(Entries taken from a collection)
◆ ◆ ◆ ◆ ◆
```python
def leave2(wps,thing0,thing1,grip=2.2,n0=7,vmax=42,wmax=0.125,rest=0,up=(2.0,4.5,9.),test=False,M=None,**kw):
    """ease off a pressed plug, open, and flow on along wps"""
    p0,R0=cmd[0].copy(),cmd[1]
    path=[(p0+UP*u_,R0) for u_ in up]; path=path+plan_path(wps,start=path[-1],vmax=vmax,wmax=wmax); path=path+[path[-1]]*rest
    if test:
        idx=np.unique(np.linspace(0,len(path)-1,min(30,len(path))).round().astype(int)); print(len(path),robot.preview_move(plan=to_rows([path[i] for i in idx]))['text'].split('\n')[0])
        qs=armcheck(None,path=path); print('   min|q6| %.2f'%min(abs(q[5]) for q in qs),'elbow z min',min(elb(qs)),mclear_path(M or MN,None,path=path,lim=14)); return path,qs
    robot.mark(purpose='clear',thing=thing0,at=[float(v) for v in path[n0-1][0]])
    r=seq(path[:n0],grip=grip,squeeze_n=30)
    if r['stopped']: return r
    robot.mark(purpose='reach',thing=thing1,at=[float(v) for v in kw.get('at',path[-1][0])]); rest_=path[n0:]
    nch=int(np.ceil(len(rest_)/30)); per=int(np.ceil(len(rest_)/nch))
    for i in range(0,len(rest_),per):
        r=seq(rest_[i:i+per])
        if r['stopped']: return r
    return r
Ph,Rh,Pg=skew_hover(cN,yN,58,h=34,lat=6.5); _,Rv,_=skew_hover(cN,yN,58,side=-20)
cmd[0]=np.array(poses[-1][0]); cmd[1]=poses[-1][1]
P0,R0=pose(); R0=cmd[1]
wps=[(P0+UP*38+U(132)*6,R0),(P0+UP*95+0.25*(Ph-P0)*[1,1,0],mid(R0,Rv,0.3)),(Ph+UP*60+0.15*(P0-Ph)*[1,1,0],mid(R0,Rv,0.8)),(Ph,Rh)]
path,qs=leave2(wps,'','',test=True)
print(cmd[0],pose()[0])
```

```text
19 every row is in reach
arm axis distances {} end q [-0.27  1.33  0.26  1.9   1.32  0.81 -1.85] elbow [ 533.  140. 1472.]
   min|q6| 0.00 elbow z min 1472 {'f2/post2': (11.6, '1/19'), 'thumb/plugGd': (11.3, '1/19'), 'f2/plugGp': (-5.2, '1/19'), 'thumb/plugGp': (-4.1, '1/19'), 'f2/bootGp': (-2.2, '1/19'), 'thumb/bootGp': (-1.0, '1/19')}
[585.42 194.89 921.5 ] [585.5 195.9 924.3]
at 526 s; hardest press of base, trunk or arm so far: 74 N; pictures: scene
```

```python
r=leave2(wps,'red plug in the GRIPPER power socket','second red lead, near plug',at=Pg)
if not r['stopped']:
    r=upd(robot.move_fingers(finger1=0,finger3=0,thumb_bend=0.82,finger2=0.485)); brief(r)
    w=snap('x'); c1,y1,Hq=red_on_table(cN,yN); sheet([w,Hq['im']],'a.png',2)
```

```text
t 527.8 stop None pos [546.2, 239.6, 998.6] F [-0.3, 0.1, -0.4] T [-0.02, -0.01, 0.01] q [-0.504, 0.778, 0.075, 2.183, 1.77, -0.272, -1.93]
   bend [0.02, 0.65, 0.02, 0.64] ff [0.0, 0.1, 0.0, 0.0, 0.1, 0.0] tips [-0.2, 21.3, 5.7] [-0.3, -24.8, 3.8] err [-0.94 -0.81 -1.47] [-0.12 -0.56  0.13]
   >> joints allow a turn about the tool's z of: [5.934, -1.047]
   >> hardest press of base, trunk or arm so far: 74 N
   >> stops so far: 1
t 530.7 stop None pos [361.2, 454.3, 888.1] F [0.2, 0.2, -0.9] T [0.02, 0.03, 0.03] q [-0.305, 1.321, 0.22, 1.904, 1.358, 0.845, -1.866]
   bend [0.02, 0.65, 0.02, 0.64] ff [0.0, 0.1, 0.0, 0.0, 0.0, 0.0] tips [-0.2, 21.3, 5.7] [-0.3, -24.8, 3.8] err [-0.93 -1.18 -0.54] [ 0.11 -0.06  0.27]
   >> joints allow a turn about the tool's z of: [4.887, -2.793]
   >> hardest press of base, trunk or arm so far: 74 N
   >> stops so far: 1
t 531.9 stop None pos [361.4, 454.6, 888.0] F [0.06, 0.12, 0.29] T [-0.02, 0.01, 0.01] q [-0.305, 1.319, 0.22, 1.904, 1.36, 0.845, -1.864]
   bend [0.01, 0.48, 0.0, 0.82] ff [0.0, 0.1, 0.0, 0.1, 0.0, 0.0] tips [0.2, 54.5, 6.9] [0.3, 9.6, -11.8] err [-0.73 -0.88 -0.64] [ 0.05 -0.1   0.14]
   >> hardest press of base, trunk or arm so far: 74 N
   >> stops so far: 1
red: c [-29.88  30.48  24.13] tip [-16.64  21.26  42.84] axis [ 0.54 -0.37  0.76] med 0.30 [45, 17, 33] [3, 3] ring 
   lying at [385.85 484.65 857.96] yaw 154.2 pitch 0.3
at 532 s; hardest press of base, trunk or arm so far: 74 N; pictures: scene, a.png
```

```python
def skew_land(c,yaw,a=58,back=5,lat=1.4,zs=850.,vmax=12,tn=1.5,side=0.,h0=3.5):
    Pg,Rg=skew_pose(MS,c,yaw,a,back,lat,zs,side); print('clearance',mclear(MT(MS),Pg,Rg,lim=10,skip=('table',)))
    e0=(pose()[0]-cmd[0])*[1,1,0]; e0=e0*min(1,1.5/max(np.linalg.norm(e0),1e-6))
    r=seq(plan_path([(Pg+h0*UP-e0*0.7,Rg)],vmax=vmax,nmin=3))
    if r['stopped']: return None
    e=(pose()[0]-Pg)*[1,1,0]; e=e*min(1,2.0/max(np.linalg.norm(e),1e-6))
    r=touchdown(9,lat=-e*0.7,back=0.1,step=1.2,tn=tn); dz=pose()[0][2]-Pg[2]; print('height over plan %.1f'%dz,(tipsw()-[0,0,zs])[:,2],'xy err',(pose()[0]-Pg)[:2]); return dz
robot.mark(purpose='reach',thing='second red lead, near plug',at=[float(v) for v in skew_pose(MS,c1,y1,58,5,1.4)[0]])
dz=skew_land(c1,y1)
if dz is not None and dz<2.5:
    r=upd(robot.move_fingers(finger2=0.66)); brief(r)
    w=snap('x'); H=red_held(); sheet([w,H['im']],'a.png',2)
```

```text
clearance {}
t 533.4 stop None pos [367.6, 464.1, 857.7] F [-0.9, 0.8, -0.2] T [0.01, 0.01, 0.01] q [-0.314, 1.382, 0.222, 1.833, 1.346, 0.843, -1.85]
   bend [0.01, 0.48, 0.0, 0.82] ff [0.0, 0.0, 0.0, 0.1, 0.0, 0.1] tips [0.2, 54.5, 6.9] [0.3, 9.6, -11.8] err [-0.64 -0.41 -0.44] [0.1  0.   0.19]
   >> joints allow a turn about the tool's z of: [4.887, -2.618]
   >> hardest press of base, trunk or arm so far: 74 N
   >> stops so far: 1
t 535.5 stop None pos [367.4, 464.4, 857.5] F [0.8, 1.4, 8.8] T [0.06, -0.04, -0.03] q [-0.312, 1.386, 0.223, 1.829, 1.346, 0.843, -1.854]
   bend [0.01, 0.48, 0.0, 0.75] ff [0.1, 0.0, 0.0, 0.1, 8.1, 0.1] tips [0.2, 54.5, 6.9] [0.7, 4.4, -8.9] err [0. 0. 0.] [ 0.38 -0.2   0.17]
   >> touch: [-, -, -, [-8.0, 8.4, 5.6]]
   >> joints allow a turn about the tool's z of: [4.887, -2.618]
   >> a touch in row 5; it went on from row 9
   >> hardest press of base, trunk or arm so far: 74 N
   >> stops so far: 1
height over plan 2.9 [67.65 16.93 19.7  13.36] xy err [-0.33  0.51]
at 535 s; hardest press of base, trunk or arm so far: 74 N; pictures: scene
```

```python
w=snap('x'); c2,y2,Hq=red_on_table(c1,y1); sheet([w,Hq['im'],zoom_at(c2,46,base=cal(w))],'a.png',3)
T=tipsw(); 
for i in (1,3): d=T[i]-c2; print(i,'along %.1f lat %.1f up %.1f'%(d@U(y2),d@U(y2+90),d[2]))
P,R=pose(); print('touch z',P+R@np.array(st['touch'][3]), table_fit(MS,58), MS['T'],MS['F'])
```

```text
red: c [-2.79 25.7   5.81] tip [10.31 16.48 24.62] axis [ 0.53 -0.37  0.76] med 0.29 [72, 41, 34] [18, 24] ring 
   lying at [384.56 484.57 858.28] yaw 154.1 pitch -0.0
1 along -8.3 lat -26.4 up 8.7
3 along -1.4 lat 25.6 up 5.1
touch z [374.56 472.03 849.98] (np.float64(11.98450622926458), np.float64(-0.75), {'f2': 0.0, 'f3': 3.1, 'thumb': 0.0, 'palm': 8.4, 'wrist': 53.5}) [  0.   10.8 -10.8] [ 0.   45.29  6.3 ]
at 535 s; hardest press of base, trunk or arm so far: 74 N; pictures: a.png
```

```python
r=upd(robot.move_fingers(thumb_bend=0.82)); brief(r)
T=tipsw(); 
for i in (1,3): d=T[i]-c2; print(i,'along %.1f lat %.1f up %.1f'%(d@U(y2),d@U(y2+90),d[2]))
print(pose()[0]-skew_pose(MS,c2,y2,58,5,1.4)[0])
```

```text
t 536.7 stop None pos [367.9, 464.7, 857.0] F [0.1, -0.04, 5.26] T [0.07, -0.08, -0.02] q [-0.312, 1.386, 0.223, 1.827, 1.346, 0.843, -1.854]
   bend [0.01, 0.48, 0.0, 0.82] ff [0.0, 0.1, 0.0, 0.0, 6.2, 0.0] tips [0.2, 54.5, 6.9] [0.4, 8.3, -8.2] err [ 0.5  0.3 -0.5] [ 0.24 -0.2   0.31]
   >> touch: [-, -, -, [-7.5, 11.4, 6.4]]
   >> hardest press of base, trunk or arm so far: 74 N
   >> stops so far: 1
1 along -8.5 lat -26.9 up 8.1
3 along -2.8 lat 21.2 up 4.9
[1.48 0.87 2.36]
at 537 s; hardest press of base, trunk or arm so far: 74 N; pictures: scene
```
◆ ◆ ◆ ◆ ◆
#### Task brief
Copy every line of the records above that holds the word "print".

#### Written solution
        idx=np.unique(np.linspace(0,len(path)-1,min(30,len(path))).round().astype(int)); print(len(path),robot.preview_move(plan=to_rows([path[i] for i in idx]))['text'].split('\n')[0])
        qs=armcheck(None,path=path); print('   min|q6| %.2f'%min(abs(q[5]) for q in qs),'elbow z min',min(elb(qs)),mclear_path(M or MN,None,path=path,lim=14)); return path,qs
print(cmd[0],pose()[0])
    Pg,Rg=skew_pose(MS,c,yaw,a,back,lat,zs,side); print('clearance',mclear(MT(MS),Pg,Rg,lim=10,skip=('table',)))
    r=touchdown(9,lat=-e*0.7,back=0.1,step=1.2,tn=tn); dz=pose()[0][2]-Pg[2]; print('height over plan %.1f'%dz,(tipsw()-[0,0,zs])[:,2],'xy err',(pose()[0]-Pg)[:2]); return dz
for i in (1,3): d=T[i]-c2; print(i,'along %.1f lat %.1f up %.1f'%(d@U(y2),d@U(y2+90),d[2]))
P,R=pose(); print('touch z',P+R@np.array(st['touch'][3]), table_fit(MS,58), MS['T'],MS['F'])
for i in (1,3): d=T[i]-c2; print(i,'along %.1f lat %.1f up %.1f'%(d@U(y2),d@U(y2+90),d[2]))
print(pose()[0]-skew_pose(MS,c2,y2,58,5,1.4)[0])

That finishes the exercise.